A Useful College Essay Style Guide
Your college essay is an important part of your college career. Whether it’s the application essay or a course essay, a fabulous essay makes a great positive impact. Unfortunately, a dismal essay makes a great negative impact. Obviously, you’ll want a fabulous essay. If you don’t have a lot of experience writing winning essays, you may want to consider following an essay style guide.
There are several style factors to consider when writing an essay. They are:
- The wording should be clear and concise. Be careful not to be redundant in your writing. One of the biggest style fails in college essays is superfluous wordiness. Don’t repeat the same thought in different words. Assume the reader is highly intelligent and doesn’t require repetition in order to understand the concept.
- Vague language is another fumble in college essays. Avoid using words like stuff and things. Instead, use the actual word for the item you are describing. For example, the word activity is very broad. If the person was playing soccer, then say it. Clarity in speech and writing is an exceptional skill.

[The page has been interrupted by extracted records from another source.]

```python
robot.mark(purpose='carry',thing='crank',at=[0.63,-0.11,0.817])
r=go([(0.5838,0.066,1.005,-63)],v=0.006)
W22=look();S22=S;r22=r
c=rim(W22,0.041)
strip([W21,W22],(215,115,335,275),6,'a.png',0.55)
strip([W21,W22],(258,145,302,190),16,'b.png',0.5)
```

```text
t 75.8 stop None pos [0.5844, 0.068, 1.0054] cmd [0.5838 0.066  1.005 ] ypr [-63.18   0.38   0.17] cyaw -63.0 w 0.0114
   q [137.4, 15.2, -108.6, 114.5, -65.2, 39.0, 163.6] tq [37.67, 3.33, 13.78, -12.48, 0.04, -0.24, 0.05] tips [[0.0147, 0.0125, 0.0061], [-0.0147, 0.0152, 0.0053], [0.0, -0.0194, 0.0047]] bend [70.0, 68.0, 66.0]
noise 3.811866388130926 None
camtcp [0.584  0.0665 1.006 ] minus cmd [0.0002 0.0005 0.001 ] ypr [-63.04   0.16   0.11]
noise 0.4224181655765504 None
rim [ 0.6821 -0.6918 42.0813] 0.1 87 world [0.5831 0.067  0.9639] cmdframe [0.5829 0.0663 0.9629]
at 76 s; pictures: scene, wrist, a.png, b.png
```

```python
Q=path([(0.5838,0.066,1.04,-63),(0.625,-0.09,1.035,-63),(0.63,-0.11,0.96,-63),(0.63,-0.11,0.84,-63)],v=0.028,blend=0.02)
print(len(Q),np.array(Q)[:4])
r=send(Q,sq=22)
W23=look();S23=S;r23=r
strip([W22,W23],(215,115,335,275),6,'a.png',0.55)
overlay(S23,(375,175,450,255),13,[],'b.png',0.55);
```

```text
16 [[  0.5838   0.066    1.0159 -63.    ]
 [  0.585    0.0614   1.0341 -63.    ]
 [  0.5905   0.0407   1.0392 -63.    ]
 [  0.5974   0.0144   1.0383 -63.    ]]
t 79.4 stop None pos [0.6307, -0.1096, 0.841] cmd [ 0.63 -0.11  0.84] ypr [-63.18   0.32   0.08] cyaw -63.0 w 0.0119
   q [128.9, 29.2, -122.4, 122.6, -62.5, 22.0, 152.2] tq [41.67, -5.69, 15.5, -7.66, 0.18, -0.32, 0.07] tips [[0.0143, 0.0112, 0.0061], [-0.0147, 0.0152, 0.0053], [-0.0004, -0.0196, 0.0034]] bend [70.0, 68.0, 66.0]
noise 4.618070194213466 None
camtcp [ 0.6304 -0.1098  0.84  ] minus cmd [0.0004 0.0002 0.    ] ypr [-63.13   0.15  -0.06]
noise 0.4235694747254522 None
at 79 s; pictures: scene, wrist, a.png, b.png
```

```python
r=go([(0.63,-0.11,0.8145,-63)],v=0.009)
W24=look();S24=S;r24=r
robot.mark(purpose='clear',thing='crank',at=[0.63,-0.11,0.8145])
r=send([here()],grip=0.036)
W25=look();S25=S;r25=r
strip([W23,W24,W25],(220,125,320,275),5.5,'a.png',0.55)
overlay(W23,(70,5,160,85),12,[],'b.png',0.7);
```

- There is no room for clichés. They are tired, over-used and uninspiring to say the least. They don’t make your topic exciting; in fact they just weigh it down with useless baggage. It’s better to use brilliant, descriptive words to describe how you feel about someone- in detail- rather than just say they are one in a million. The cliché doesn’t give you any information at all.
- When writing in the first person, which may be appropriate for an admissions essay, be sure you don’t overuse the word I. Several times in the same sentence is just over doing it. It shouldn’t sound like a broken record.
- Don’t wander off track too much or you’ll lose your reader. When starting to make a point, finish it before going onto another point. It will make more sense to the other person. It might sound fine to you, but then again it’s your life you’re talking about, so you already know what happened. Lay a clear path for your reader, not a labyrinth.
- Use good description but don’t let it get too flowery. Using more adjectives than what’s necessary doesn’t make it better.
- Use a variety of verbs. Sometimes the same verbs get used over and over again, making the event sound very repetitive. Have an open thesaurus beside you so you can substitute in some new words.